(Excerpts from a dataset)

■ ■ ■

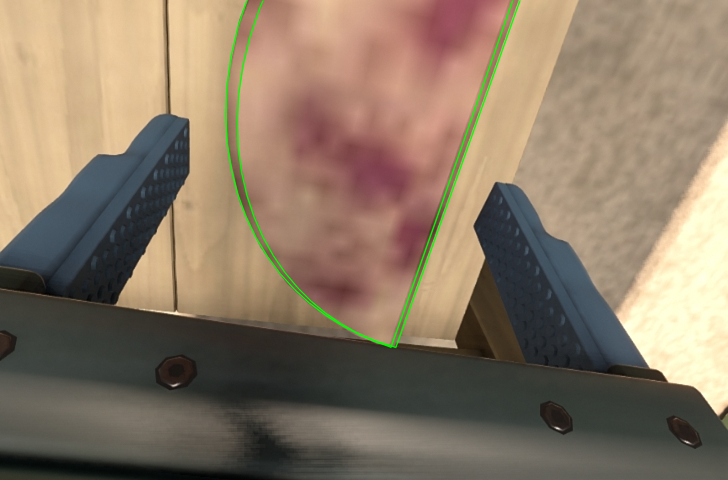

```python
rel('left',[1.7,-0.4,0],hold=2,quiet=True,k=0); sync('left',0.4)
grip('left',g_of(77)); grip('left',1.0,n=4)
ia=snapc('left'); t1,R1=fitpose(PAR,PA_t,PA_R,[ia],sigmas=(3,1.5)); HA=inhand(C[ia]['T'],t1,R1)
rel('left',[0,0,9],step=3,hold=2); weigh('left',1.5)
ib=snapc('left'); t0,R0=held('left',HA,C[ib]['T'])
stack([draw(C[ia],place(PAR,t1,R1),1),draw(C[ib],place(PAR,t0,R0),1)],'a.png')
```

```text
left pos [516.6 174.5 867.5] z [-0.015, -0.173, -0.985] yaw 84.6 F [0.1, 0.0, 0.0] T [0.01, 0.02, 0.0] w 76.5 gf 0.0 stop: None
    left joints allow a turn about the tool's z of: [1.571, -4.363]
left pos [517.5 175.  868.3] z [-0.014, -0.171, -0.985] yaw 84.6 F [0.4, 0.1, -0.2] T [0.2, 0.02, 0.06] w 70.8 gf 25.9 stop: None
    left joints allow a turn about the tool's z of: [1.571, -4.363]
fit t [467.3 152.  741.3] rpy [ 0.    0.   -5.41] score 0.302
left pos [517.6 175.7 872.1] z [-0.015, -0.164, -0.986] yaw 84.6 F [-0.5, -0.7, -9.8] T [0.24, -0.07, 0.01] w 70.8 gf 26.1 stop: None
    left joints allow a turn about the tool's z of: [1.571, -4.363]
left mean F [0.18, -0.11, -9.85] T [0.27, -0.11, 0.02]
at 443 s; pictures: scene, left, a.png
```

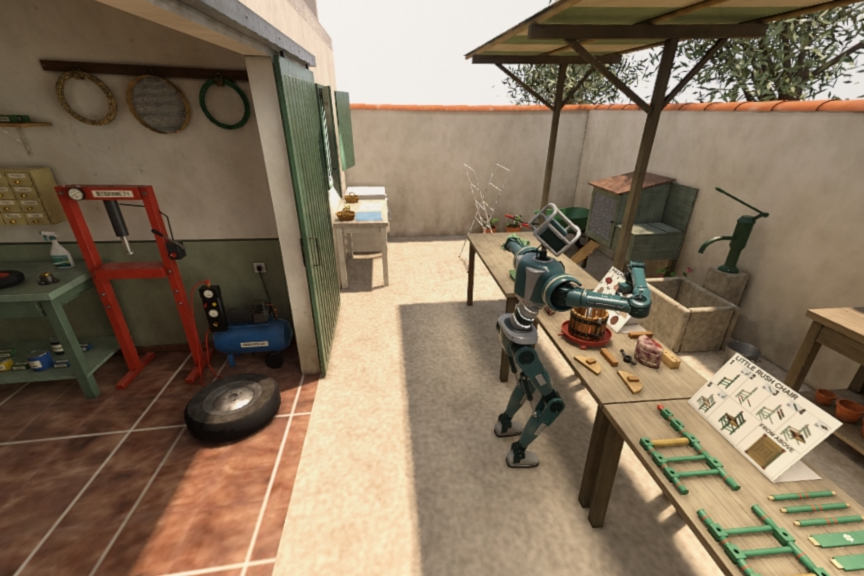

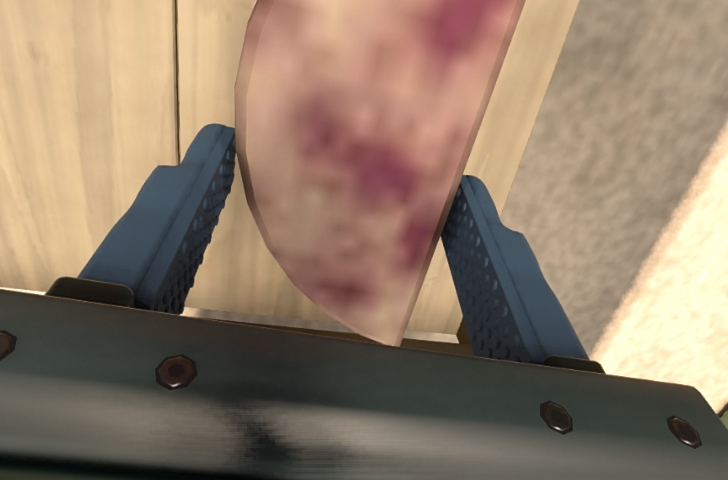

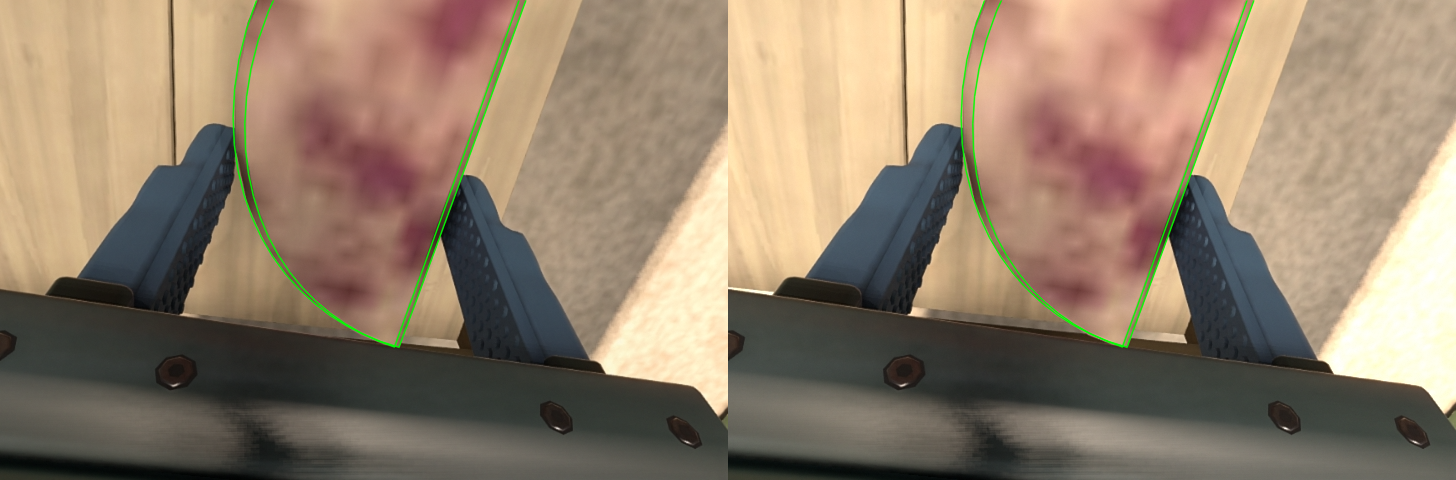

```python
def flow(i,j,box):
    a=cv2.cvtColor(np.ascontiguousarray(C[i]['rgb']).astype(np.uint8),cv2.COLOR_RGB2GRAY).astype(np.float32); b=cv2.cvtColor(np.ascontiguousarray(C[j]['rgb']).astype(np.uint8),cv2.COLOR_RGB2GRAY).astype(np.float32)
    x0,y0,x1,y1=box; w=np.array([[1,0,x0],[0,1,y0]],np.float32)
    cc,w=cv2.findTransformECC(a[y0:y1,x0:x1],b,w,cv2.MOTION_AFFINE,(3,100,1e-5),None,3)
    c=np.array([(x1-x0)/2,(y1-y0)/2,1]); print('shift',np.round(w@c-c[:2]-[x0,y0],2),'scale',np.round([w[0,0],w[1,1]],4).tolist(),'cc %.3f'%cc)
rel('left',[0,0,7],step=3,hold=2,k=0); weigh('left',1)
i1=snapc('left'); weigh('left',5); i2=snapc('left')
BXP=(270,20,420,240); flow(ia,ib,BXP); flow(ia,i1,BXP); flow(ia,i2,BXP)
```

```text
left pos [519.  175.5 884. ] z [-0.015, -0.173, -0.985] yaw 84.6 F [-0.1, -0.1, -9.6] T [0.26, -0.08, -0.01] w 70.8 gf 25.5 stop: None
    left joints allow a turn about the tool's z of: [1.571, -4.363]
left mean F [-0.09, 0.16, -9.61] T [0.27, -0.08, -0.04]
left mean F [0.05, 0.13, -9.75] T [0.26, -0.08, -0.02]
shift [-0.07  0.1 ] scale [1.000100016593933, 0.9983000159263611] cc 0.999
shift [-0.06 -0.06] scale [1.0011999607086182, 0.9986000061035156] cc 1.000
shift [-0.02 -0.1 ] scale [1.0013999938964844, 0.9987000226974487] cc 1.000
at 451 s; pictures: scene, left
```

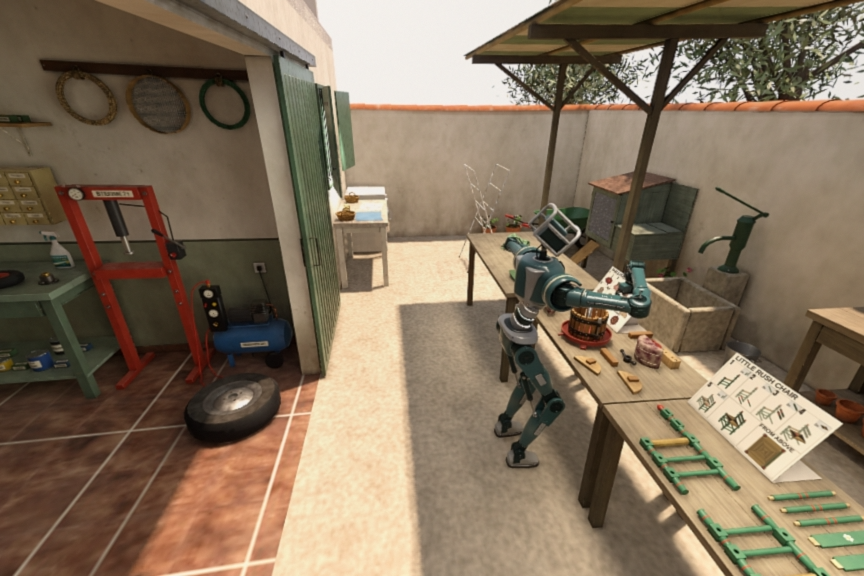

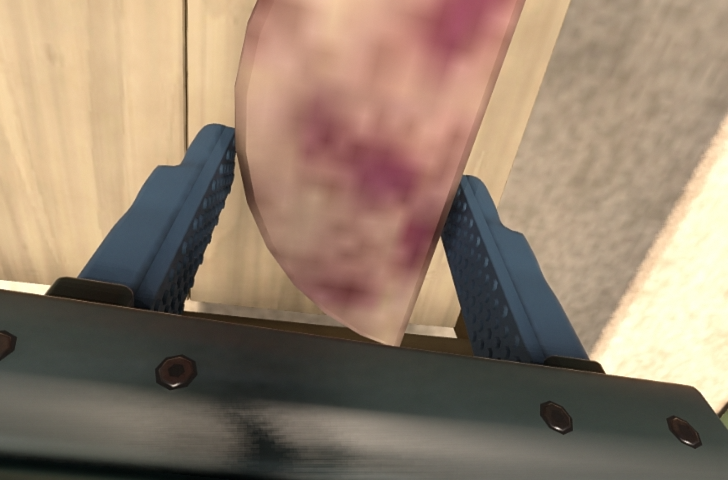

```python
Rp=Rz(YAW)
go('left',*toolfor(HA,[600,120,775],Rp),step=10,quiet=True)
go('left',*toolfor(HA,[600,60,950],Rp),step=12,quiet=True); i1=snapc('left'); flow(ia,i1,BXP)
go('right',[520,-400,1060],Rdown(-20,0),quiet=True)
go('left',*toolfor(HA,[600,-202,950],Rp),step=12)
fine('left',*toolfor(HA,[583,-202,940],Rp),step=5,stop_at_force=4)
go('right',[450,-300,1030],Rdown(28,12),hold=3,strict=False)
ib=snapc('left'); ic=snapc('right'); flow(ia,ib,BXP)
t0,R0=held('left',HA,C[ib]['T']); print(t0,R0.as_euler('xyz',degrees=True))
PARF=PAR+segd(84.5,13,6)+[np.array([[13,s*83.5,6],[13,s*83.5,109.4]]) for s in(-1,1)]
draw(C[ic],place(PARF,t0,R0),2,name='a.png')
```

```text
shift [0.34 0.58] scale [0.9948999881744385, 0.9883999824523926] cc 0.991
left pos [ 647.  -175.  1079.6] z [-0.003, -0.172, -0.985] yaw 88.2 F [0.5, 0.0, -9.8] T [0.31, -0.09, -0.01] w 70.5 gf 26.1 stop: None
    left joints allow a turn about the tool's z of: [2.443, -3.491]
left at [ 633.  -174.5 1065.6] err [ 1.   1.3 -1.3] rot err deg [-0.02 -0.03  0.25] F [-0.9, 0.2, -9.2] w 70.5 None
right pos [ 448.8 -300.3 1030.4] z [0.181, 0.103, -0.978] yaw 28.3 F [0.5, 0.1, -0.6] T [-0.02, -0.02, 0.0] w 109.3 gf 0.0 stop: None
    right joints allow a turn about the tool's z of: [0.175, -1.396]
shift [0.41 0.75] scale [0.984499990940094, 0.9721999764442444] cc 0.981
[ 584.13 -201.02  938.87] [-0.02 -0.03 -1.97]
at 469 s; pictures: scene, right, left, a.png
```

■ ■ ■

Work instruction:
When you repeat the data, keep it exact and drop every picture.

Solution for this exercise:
```python
rel('left',[1.7,-0.4,0],hold=2,quiet=True,k=0); sync('left',0.4)
grip('left',g_of(77)); grip('left',1.0,n=4)
ia=snapc('left'); t1,R1=fitpose(PAR,PA_t,PA_R,[ia],sigmas=(3,1.5)); HA=inhand(C[ia]['T'],t1,R1)
rel('left',[0,0,9],step=3,hold=2); weigh('left',1.5)
ib=snapc('left'); t0,R0=held('left',HA,C[ib]['T'])
stack([draw(C[ia],place(PAR,t1,R1),1),draw(C[ib],place(PAR,t0,R0),1)],'a.png')
```

```text
left pos [516.6 174.5 867.5] z [-0.015, -0.173, -0.985] yaw 84.6 F [0.1, 0.0, 0.0] T [0.01, 0.02, 0.0] w 76.5 gf 0.0 stop: None
    left joints allow a turn about the tool's z of: [1.571, -4.363]
left pos [517.5 175.  868.3] z [-0.014, -0.171, -0.985] yaw 84.6 F [0.4, 0.1, -0.2] T [0.2, 0.02, 0.06] w 70.8 gf 25.9 stop: None
    left joints allow a turn about the tool's z of: [1.571, -4.363]
fit t [467.3 152.  741.3] rpy [ 0.    0.   -5.41] score 0.302
left pos [517.6 175.7 872.1] z [-0.015, -0.164, -0.986] yaw 84.6 F [-0.5, -0.7, -9.8] T [0.24, -0.07, 0.01] w 70.8 gf 26.1 stop: None
    left joints allow a turn about the tool's z of: [1.571, -4.363]
left mean F [0.18, -0.11, -9.85] T [0.27, -0.11, 0.02]
at 443 s; pictures: scene, left, a.png
```




```python
def flow(i,j,box):
    a=cv2.cvtColor(np.ascontiguousarray(C[i]['rgb']).astype(np.uint8),cv2.COLOR_RGB2GRAY).astype(np.float32); b=cv2.cvtColor(np.ascontiguousarray(C[j]['rgb']).astype(np.uint8),cv2.COLOR_RGB2GRAY).astype(np.float32)
    x0,y0,x1,y1=box; w=np.array([[1,0,x0],[0,1,y0]],np.float32)
    cc,w=cv2.findTransformECC(a[y0:y1,x0:x1],b,w,cv2.MOTION_AFFINE,(3,100,1e-5),None,3)
    c=np.array([(x1-x0)/2,(y1-y0)/2,1]); print('shift',np.round(w@c-c[:2]-[x0,y0],2),'scale',np.round([w[0,0],w[1,1]],4).tolist(),'cc %.3f'%cc)
rel('left',[0,0,7],step=3,hold=2,k=0); weigh('left',1)
i1=snapc('left'); weigh('left',5); i2=snapc('left')
BXP=(270,20,420,240); flow(ia,ib,BXP); flow(ia,i1,BXP); flow(ia,i2,BXP)
```

```text
left pos [519.  175.5 884. ] z [-0.015, -0.173, -0.985] yaw 84.6 F [-0.1, -0.1, -9.6] T [0.26, -0.08, -0.01] w 70.8 gf 25.5 stop: None
    left joints allow a turn about the tool's z of: [1.571, -4.363]
left mean F [-0.09, 0.16, -9.61] T [0.27, -0.08, -0.04]
left mean F [0.05, 0.13, -9.75] T [0.26, -0.08, -0.02]
shift [-0.07  0.1 ] scale [1.000100016593933, 0.9983000159263611] cc 0.999
shift [-0.06 -0.06] scale [1.0011999607086182, 0.9986000061035156] cc 1.000
shift [-0.02 -0.1 ] scale [1.0013999938964844, 0.9987000226974487] cc 1.000
at 451 s; pictures: scene, left
```



```python
Rp=Rz(YAW)
go('left',*toolfor(HA,[600,120,775],Rp),step=10,quiet=True)
go('left',*toolfor(HA,[600,60,950],Rp),step=12,quiet=True); i1=snapc('left'); flow(ia,i1,BXP)
go('right',[520,-400,1060],Rdown(-20,0),quiet=True)
go('left',*toolfor(HA,[600,-202,950],Rp),step=12)
fine('left',*toolfor(HA,[583,-202,940],Rp),step=5,stop_at_force=4)
go('right',[450,-300,1030],Rdown(28,12),hold=3,strict=False)
ib=snapc('left'); ic=snapc('right'); flow(ia,ib,BXP)
t0,R0=held('left',HA,C[ib]['T']); print(t0,R0.as_euler('xyz',degrees=True))
PARF=PAR+segd(84.5,13,6)+[np.array([[13,s*83.5,6],[13,s*83.5,109.4]]) for s in(-1,1)]
draw(C[ic],place(PARF,t0,R0),2,name='a.png')
```

```text
shift [0.34 0.58] scale [0.9948999881744385, 0.9883999824523926] cc 0.991
left pos [ 647.  -175.  1079.6] z [-0.003, -0.172, -0.985] yaw 88.2 F [0.5, 0.0, -9.8] T [0.31, -0.09, -0.01] w 70.5 gf 26.1 stop: None
    left joints allow a turn about the tool's z of: [2.443, -3.491]
left at [ 633.  -174.5 1065.6] err [ 1.   1.3 -1.3] rot err deg [-0.02 -0.03  0.25] F [-0.9, 0.2, -9.2] w 70.5 None
right pos [ 448.8 -300.3 1030.4] z [0.181, 0.103, -0.978] yaw 28.3 F [0.5, 0.1, -0.6] T [-0.02, -0.02, 0.0] w 109.3 gf 0.0 stop: None
    right joints allow a turn about the tool's z of: [0.175, -1.396]
shift [0.41 0.75] scale [0.984499990940094, 0.9721999764442444] cc 0.981
[ 584.13 -201.02  938.87] [-0.02 -0.03 -1.97]
at 469 s; pictures: scene, right, left, a.png
```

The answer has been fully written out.